— Я так и думал, что ты знаешь.
Он помолчал и легонько коснулся моих волос.
— А потом… — прошептал он, — потом обрести снова полноту жизни. Стать свободным во всем — в словах, в поступках — и знать, что все это правильно.
— Говорить «я люблю тебя» от всего сердца, — прошептала я в темноту.
— Ага, — отозвался он едва слышно. — Говорить это.
Его рука замерла, и я, сама не зная, как это получилось, прильнула к нему, удобно примостившись головой во впадине его плеча.
— Столько лет, — сказал он, — так долго я был не самим собой, а столь разными людьми. — Он слегка шевельнулся, и крахмальное полотно его ночной рубашки захрустело. — Я был дядей детям Дженни, братом ей и Айену. Милордом для Фергюса и сэром для моих арендаторов. Макдью для каторжников Ардсмура и Маккензи для других слуг в Хэлуотере. Потом Малкольмом–печатником и Джейми Роем в доках.
Он медленно провел рукой по моим волосам с шепчущим, как дуновение ветра снаружи, звуком.

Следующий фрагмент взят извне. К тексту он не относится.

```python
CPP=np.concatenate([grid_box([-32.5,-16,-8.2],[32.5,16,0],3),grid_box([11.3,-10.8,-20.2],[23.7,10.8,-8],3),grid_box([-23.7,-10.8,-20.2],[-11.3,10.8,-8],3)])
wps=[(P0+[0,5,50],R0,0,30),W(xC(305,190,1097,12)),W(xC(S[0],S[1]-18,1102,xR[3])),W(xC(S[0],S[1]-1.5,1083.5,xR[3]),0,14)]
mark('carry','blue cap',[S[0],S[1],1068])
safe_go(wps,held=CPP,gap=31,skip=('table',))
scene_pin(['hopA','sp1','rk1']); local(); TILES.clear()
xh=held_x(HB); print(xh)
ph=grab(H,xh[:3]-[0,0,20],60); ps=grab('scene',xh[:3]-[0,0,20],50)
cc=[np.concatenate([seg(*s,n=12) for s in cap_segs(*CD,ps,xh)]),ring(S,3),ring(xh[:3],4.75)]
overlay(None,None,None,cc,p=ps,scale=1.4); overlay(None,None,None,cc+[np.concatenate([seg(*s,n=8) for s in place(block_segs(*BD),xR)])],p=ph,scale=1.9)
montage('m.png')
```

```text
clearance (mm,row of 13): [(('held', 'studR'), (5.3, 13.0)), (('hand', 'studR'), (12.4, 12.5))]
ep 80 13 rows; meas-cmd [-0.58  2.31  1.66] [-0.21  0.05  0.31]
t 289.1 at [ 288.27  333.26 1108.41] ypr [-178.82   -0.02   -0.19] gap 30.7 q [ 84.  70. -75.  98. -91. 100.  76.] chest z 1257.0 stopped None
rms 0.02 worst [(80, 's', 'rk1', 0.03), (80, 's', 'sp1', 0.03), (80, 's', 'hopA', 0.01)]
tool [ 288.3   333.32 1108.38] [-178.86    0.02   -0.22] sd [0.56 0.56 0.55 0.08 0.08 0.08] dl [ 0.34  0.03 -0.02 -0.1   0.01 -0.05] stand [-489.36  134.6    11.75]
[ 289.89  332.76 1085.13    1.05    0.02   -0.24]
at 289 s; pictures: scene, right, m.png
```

— Но здесь, — произнес он так тихо, что я едва услышала, — здесь, в темноте, с тобой… у меня нет никакого имени.
Я подняла к нему лицо и поймала губами его теплое дыхание.
— Я люблю тебя.
Мне не требовалось добавлять, насколько искренни были эти слова.
Глава 38
ВСТРЕЧА С АДВОКАТОМ
Как я и предвидела, микробы восемнадцатого столетия не могли и мечтать потягаться с антибиотиками века двадцатого. Лихорадка Джейми практически сошла на нет в течение суток, а в следующие два дня пошло на убыль и воспаление раны: осталось лишь небольшое покраснение по краям да при нажатии выделялось немного гноя.
На четвертый день, удостоверившись, что он пошел на поправку, я наложила легкую повязку с целебной мазью и поднялась к себе, чтобы умыться, переодеться и привести себя в порядок. Оба Айена, старший и младший, Джанет и слуги на протяжении последних нескольких дней время от времени заглядывали в комнату посмотреть, как дела у Джейми. Подозрительно, что Дженни не принимала в этом никакого участия, но было очевидно, что уж она–то полностью в курсе всего, что происходит в ее доме. Я не сообщила о своем намерении подняться наверх, однако, когда открыла дверь в мою спальню, у умывальника стоял большой кувшин с горячей водой, от которой шел пар, а рядом лежал свежий кусок мыла.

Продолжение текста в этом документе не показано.